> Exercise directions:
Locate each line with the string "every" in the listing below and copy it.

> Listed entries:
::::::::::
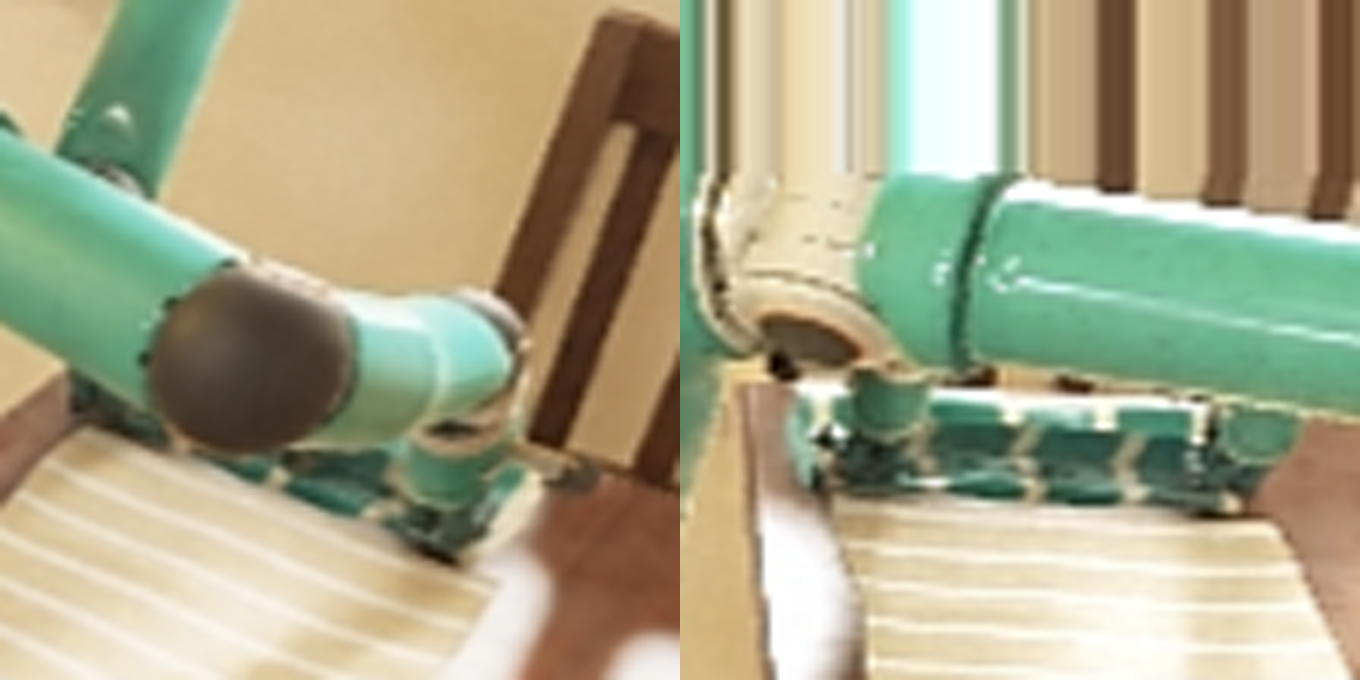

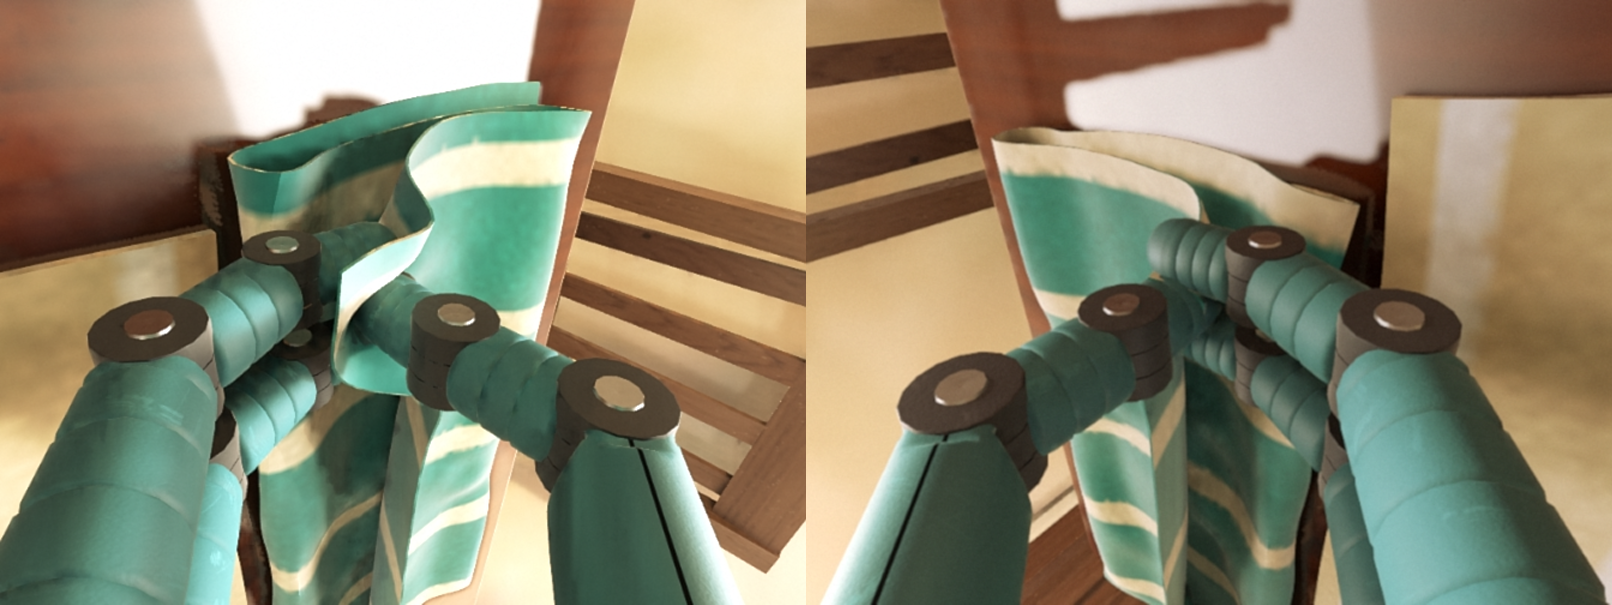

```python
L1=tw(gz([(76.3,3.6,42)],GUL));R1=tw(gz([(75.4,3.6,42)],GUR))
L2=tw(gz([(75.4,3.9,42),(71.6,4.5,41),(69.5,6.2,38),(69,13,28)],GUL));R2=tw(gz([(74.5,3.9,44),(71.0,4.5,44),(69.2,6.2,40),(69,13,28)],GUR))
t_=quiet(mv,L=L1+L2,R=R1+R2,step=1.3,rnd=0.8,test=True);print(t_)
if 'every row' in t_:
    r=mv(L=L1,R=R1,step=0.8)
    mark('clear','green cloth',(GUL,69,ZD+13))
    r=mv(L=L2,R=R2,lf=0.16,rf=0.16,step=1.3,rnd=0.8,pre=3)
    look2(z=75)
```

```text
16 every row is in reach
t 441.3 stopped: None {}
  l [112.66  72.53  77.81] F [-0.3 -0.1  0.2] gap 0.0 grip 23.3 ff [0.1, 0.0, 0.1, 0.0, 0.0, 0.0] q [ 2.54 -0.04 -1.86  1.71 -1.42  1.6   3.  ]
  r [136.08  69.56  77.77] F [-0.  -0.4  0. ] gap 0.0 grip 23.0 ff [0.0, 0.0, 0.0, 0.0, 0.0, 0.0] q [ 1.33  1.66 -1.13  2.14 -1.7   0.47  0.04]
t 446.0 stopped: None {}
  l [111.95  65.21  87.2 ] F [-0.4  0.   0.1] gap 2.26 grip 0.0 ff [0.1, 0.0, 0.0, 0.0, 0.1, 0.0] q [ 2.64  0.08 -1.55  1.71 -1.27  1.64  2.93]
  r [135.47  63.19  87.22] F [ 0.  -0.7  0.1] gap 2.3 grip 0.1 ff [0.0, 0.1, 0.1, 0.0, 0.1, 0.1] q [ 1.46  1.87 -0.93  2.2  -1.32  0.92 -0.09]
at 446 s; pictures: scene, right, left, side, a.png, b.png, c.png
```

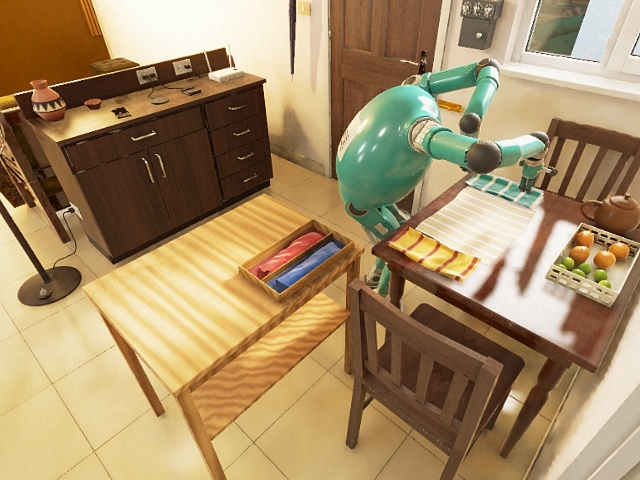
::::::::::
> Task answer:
if 'every row' in t_:
16 every row is in reach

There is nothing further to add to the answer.